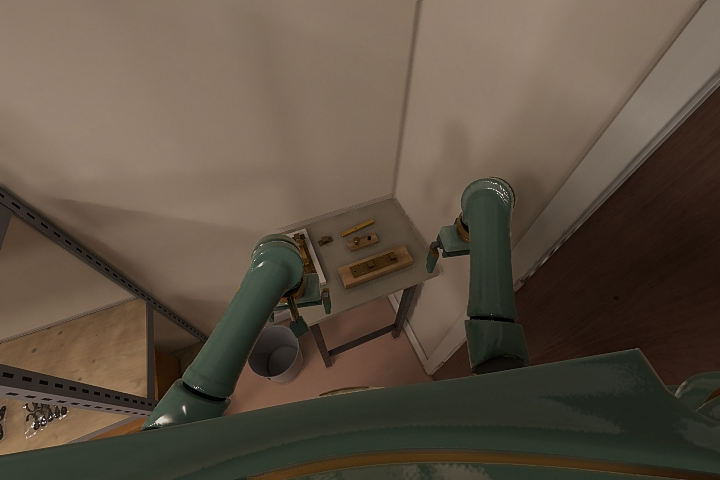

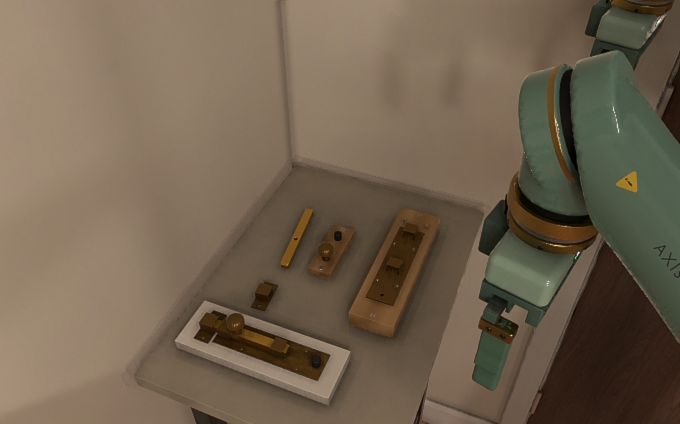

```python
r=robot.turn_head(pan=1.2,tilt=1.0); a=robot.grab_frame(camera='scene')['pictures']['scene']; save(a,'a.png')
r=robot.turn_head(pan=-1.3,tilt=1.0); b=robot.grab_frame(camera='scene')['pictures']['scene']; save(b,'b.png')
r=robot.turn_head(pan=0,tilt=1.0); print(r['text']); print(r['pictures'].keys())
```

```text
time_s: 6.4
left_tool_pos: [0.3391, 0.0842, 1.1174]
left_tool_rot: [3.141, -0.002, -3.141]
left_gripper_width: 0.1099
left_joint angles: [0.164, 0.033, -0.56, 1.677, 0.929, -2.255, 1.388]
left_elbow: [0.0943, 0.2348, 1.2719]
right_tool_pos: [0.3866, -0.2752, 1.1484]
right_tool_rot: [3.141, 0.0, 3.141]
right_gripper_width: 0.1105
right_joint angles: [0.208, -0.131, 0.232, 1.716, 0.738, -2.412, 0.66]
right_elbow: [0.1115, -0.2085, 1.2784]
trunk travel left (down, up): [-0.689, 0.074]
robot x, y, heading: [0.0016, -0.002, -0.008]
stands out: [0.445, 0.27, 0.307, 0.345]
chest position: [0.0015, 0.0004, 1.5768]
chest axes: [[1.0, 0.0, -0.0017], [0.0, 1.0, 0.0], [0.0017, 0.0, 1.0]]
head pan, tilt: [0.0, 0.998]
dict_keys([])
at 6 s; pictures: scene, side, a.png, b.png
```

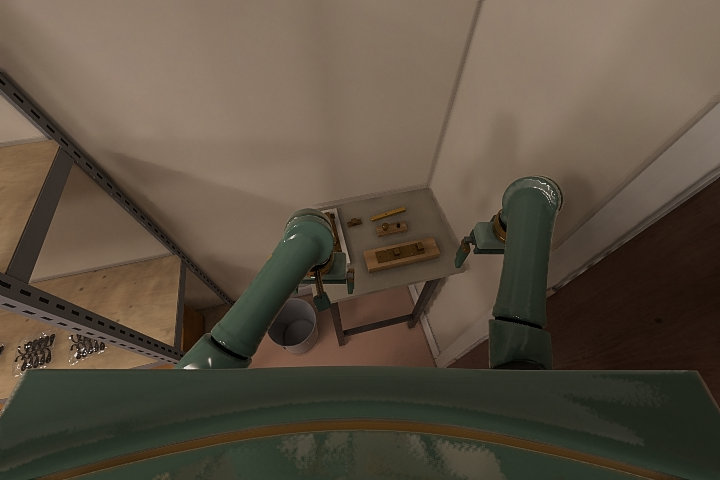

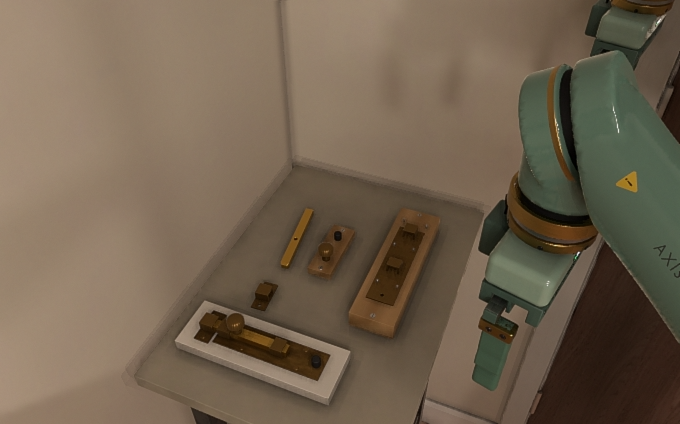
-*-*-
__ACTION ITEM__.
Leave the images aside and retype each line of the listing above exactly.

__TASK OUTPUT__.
```python
r=robot.turn_head(pan=1.2,tilt=1.0); a=robot.grab_frame(camera='scene')['pictures']['scene']; save(a,'a.png')
r=robot.turn_head(pan=-1.3,tilt=1.0); b=robot.grab_frame(camera='scene')['pictures']['scene']; save(b,'b.png')
r=robot.turn_head(pan=0,tilt=1.0); print(r['text']); print(r['pictures'].keys())
```

```text
time_s: 6.4
left_tool_pos: [0.3391, 0.0842, 1.1174]
left_tool_rot: [3.141, -0.002, -3.141]
left_gripper_width: 0.1099
left_joint angles: [0.164, 0.033, -0.56, 1.677, 0.929, -2.255, 1.388]
left_elbow: [0.0943, 0.2348, 1.2719]
right_tool_pos: [0.3866, -0.2752, 1.1484]
right_tool_rot: [3.141, 0.0, 3.141]
right_gripper_width: 0.1105
right_joint angles: [0.208, -0.131, 0.232, 1.716, 0.738, -2.412, 0.66]
right_elbow: [0.1115, -0.2085, 1.2784]
trunk travel left (down, up): [-0.689, 0.074]
robot x, y, heading: [0.0016, -0.002, -0.008]
stands out: [0.445, 0.27, 0.307, 0.345]
chest position: [0.0015, 0.0004, 1.5768]
chest axes: [[1.0, 0.0, -0.0017], [0.0, 1.0, 0.0], [0.0017, 0.0, 1.0]]
head pan, tilt: [0.0, 0.998]
dict_keys([])
at 6 s; pictures: scene, side, a.png, b.png
```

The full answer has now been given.